The team surveyed residents manually at the roadside. They found that people were travelling to a wide spread of destinations, with a pattern too complex to cater for. Instead, they opted to bring people into the city centre. They devised twelve routes, catering for different neighbourhoods.
The next step was to create a schedule; the team surveyed cyclists to ascertain how long they would take to reach the city centre from each area. Based on a manageable pace for all participants, the schedule helps riders join the Bike Train with confidence, and also helped children participate in critical mass, particularly those whose parents do not cycle. Parents can take their children to the Bike Train stop at the scheduled time, and set them on their way, in the knowledge that they are safe in the group and supervised by marshals.

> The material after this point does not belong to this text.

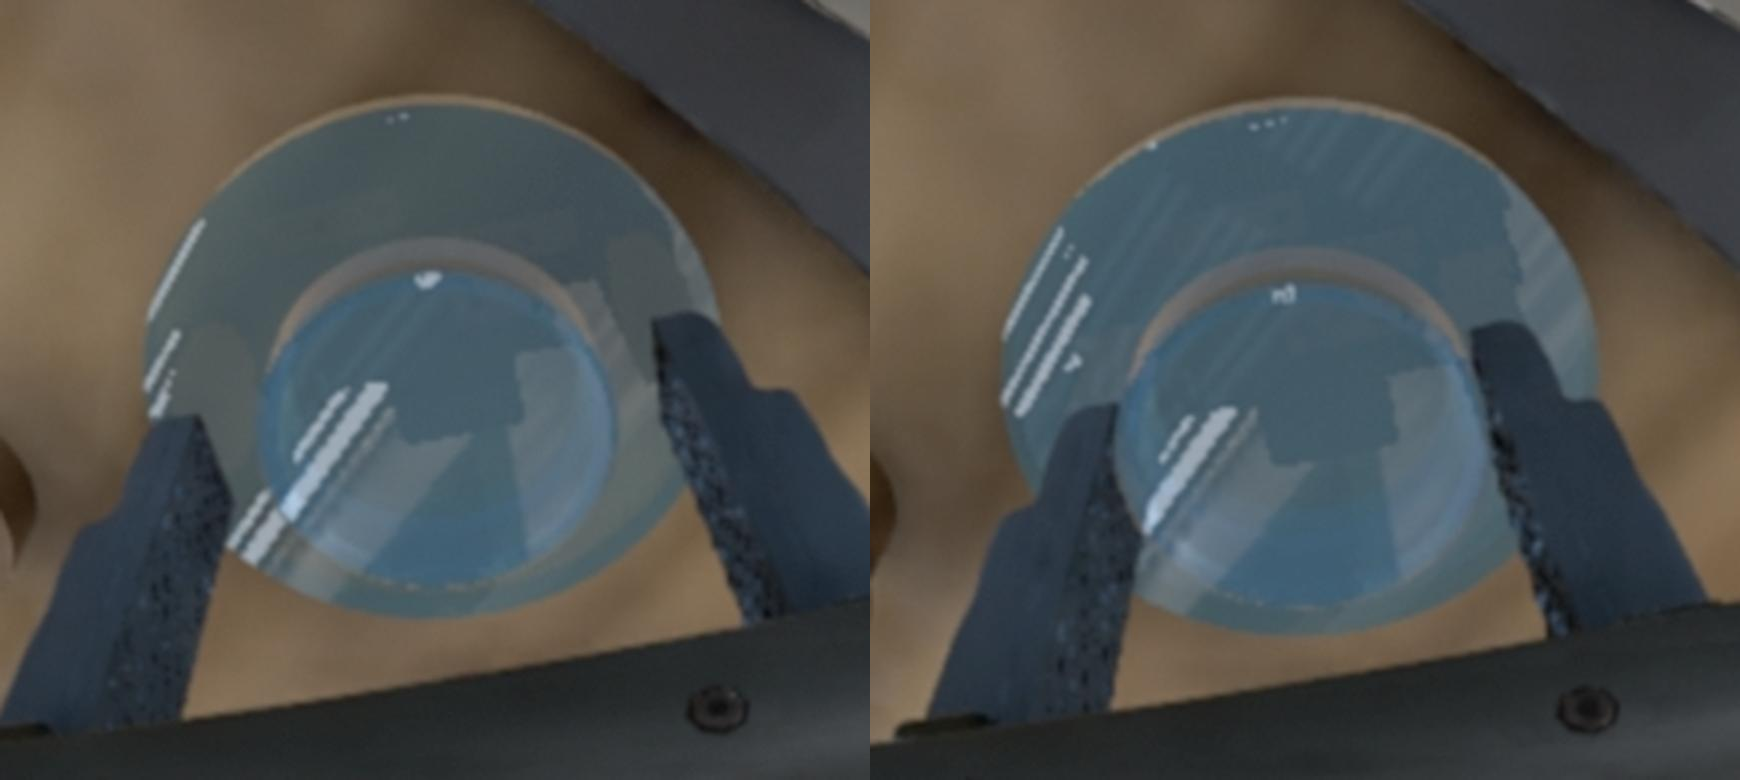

With high levels of participation, Nairobi Bike Trains require co-ordination. The Critical Mass Team created WhatsApp groups for each route, with the most popular group numbering over four hundred members. The groups also serve as community hubs, giving members a forum to connect, to ask for help in emergencies and even to get help retrieving stolen bikes.
“The Bike Train has been really great at bringing cyclists from all over Nairobi to create a community and also trust each other.”
While running Critical Mass rides and Bike Trains, Cyprine and her team noticed that women were joining the rides in high numbers, but also leaving after only one or two rides. They sought to understand the reasons behind this.
“It was about speed and safety, the speed at which the men were riding was not suitable for a lot of women. From that, we organised a Critical Mass ride just for women.”
The team organised discussions where women could voice the issues they faced while cycling. They encouraged participants to organise their own social rides, and also to join the main ride.
“It’s been really great because we also support women who are in competitive sport, those who want to work in cycling related businesses and also to just bring women together to talk about things that are important.”
Cyprine concluded with a message of gratitude to her team, and a few words about how Critical Mass Nairobi has inspired rides across Kenya and internationally, even as far as Canada.
“For me, nothing gives me more pleasure than just seeing people on bicycles and experiencing the joy of cycling.”
Strength in numbers
While each of our panellists work in different places with different demographic groups, their stories share unifying threads of courage, collaboration and perseverance. They highlight the importance of local knowledge and experience; each being an integral member of the community they serve. By offering skills, structure and regularity they have built resilient communities of cyclists, and brought them joy, health and lasting connections.